Oh, and we burn things. Lots of people now live in bad habitat rendered acceptable by architecture and infrastructure, but even city dwellers like to have a campfire now and then, and when we head out to do this, often as not we end right back in what our brains' ape lobes recognize as good habitat. Places people camp now often end up having been discovered thousands of years ago. For that matter, a lot of cities are built where towns replaced villages replaced camps replaced the spot where the first human to lope through decided to stop and rest. Habitat preference narrows the archaeological search, because we tend to return to the same old places time and again.


But it also complicates the archaeological record, the stuff left behind by waves of ancient passers-by and rooted residents. For one thing, more recent inhabitants and visitors tend to remove the most obvious and interesting artifacts. Sometimes, people recognize a place as being rich in arrowheads or some other cool thing, and make a concerted effort to take them. Occasionally, the people doing this are careful about it, and make voluminous notes not just about the cool stuff, but broken and dull things as well as the dirt around it all; then it's called archaeology instead of looting. Methods and motivations don't affect the end result much at all, though, the archaeological record is non-renewable, and once disturbed cannot be studied again.


Even if they are not taking things, people make archaeology more difficult. They dig holes for trash or poop, make ruts and spin wheels, and do all sorts of things that churn up the layered sediments archaeologists rely on to tell time. Some of this can be sorted out.


But primitive imperatives also cause us to do things that distort archaeology not by removing or moving artifacts, but by adding imposters. Unless campers are kind enough to toss in some artifacts, a modern campfire can look just like an ancient one. Rock reddened and cracked by the fire, ash and charcoal settling in. All it takes is a few years of leaf fall or a river overflowing its banks and depositing silt to sink the modern campfire and make it harder to determine if it is ancient. Yeah, the technology exists to get a radiocarbon date from the charcoal or piece of deer bone, but the money is not often there. In my job, it's never there.

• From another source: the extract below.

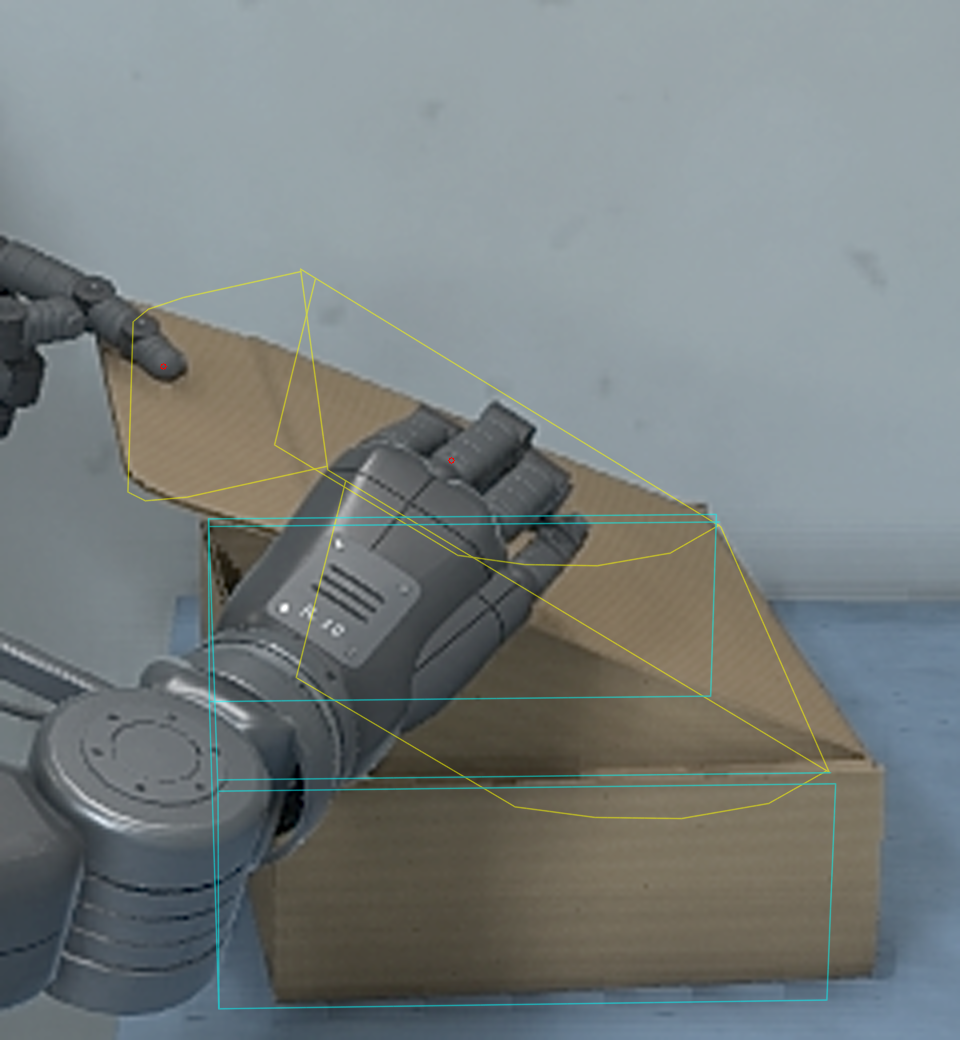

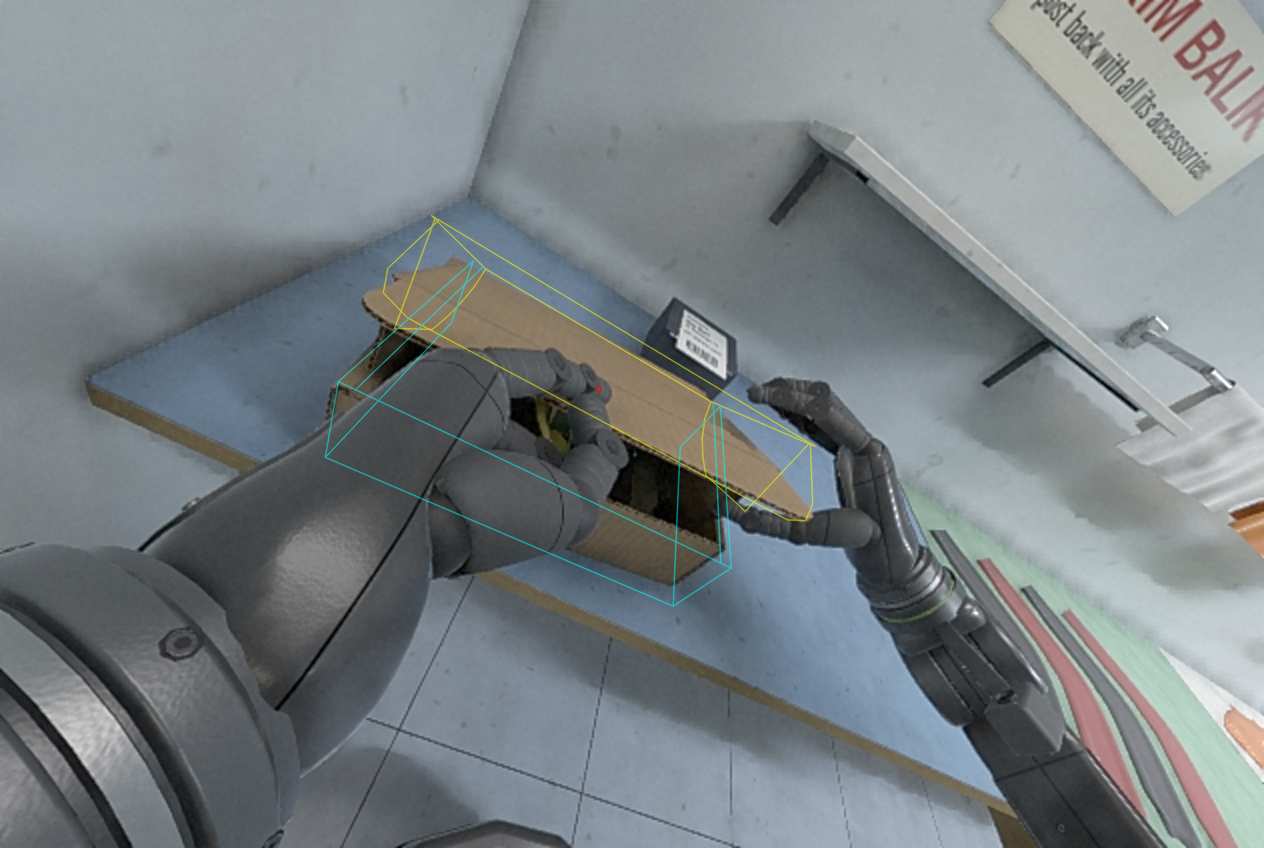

There was a place I worked at on Moloka'i where we found a bunch of C-shape shelters, a small stone wall (Shaped like which letter? Yes, a C. Very good.) that forms a little windbreak. Hawaiians made them all the time when they were not at their regular house, and when you find a large number, it can mean that the area was heavily used, or was used for a long time. The place I'm thinking of had some sweet potato fields and reefs with fish, so it made sense to find them here. But then I talked with a guy from the island who had joined the marines, and remembered being sent back to his home island for training. Thrilled that maneuvers had brought him to familiar turf (habitat whose subtleties he had previously mastered), he set about teaching the haoles in his unit how to make C-shapes and gather shellfish. The result was new "sites" that looked just like the old ones. Some probably made use of old ones, even. I'd noticed a few shell casings around, but on an island where lots of people hunt and military surplus rifles are common, had just assumed it was re-use of ancient features. 

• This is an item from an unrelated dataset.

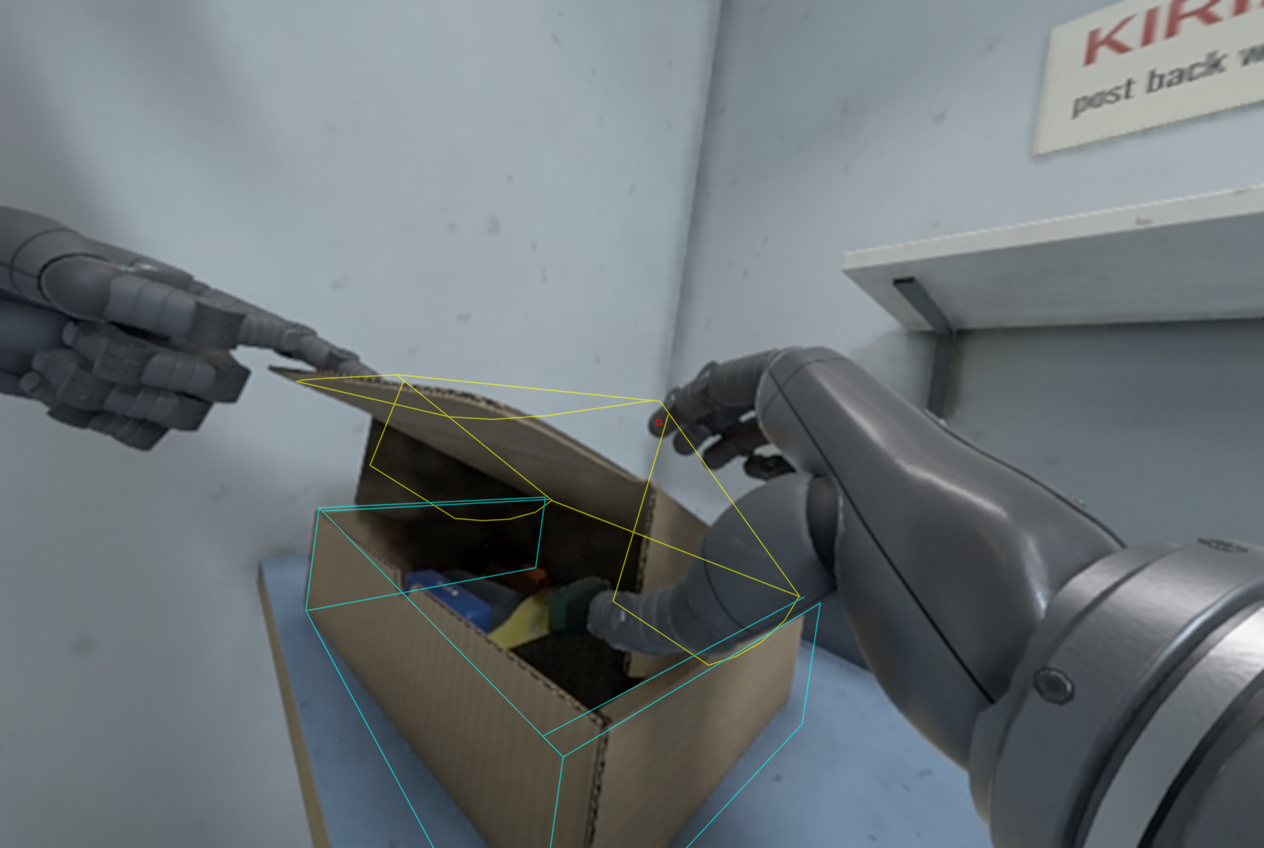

Some tricks of the trade help archaeologists sort our the modern from the ancient, and on balance its better to be studying animals with definite habitat preferences than randomly peripatetic creatures, but human habits can mix things up. I hope we're getting past the 20th Century tendency to dump heaps of glass and metal and plastic everywhere we go, even if it did help sort out ancient from modern activity. The contemporary, environmentally sensitive camper or hunter who leaves behind nothing more than some organic material to decay, maybe some fire cracked rock and charcoal, may make my job more complicated, but I am glad that humans are still humans. It's comforting to look into the fire, chew on some local bounty, and see the past.